A proposito di cancel culture, cosa pensa del surreale dibattito sul censurare o meno i libri, il linguaggio, la ricerca accademica, l'arte, la storia?

«La giudico una follia. Cambiare i termini dei libri per sembrare più coerenti con il pensiero contemporaneo non significa garantire i diritti di qualcuno, significa distruggere la cultura di tutti. Per me la cancel culture è il male più insidioso del nostro tempo perché distrugge la nostra identità. È un atto talebano, come quando gli studenti islamici afghani hanno distrutto le statue del Budda. Chi vuole impedirci di leggere Shakespeare o Dante è talebano dentro».

È di ieri la notizia che Conte, con Speranza e Fontana, è indagato per la gestione delle zone rosse e dell'epidemia Covid. Una gestione che anche lei ha duramente criticato: è soddisfatto?

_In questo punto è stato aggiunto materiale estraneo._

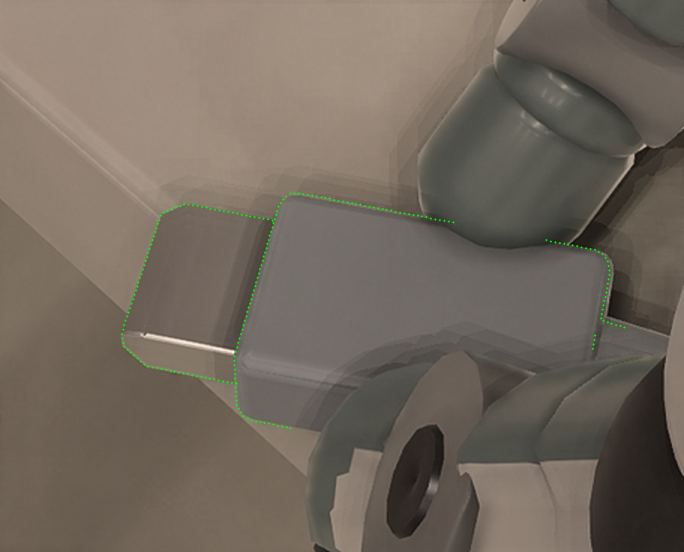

«No, non sono soddisfatto. Io sono garantista davvero, e quindi una indagine non mi provoca alcun sentimento positivo. Spero che sia accertata la verità. E spero che i grillini capiscano che un avviso di garanzia è un atto dovuto, non una sentenza di condanna. Quante volte hanno chiesto le dimissioni, scatenato campagne di odio vergognose per fatti di minore importanza di quelli contestati a Conte, massacrato famiglie per bene? I Cinque Stelle chiedono sempre le dimissioni, ogni volta che arriva un avviso di garanzia. Adesso a chi le chiedono? A Scarpinato o a Travaglio? Resta il fatto che nessuna indagine penale fa venire meno la necessità impellente di una commissione di inchiesta sul Covid, a cominciare dagli acquisti di mascherine e ventilatori».

Vuol tirare un primo bilancio del governo Meloni, punti deboli e punti di forza?

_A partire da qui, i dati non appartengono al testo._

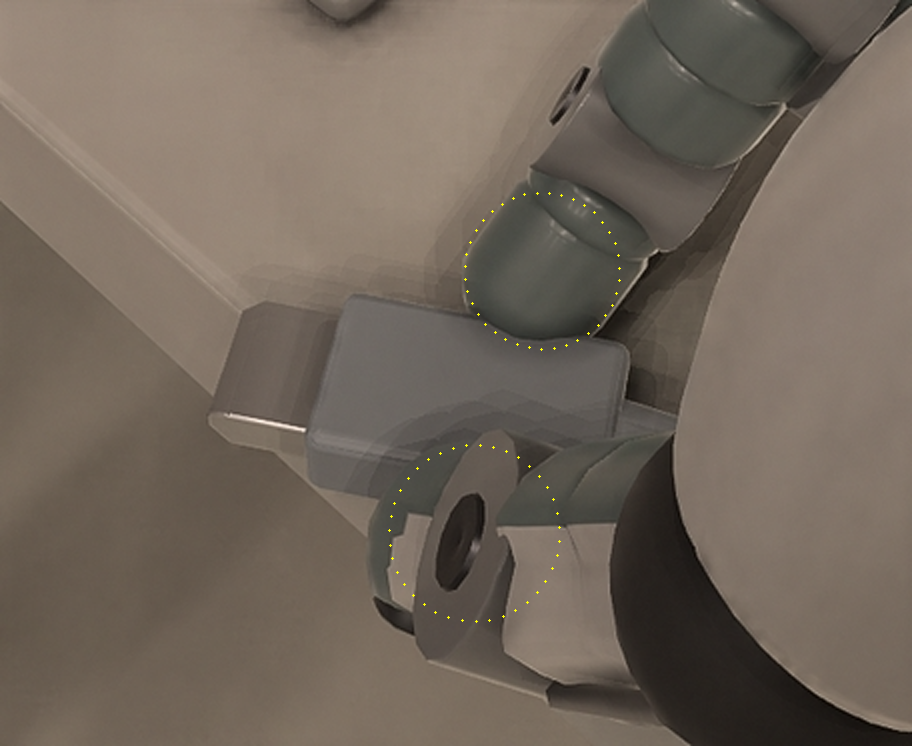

«Va meglio all'estero che in Italia ed è un paradosso. Deve recuperare terreno in Europa, anche oltre il Ppe, e deve tornare a dialogare con Macron ma sono sicuro che lo farà. Delusione totale invece sui dossier interni: i progetti di riforma di diversi ministeri mi sembrano evanescenti e più legati a slogan che alla sostanza. Su giustizia e difesa sono più ottimista. Ma giudicheremo lo stile concreto di Giorgia Meloni molto più sulle nomine, di qui a qualche settimana, che non sui retroscena di palazzo. È presto comunque. È appena arrivata, ci attendono anni: noi la incalzeremo sulle cose concrete senza pregiudizi ideologici».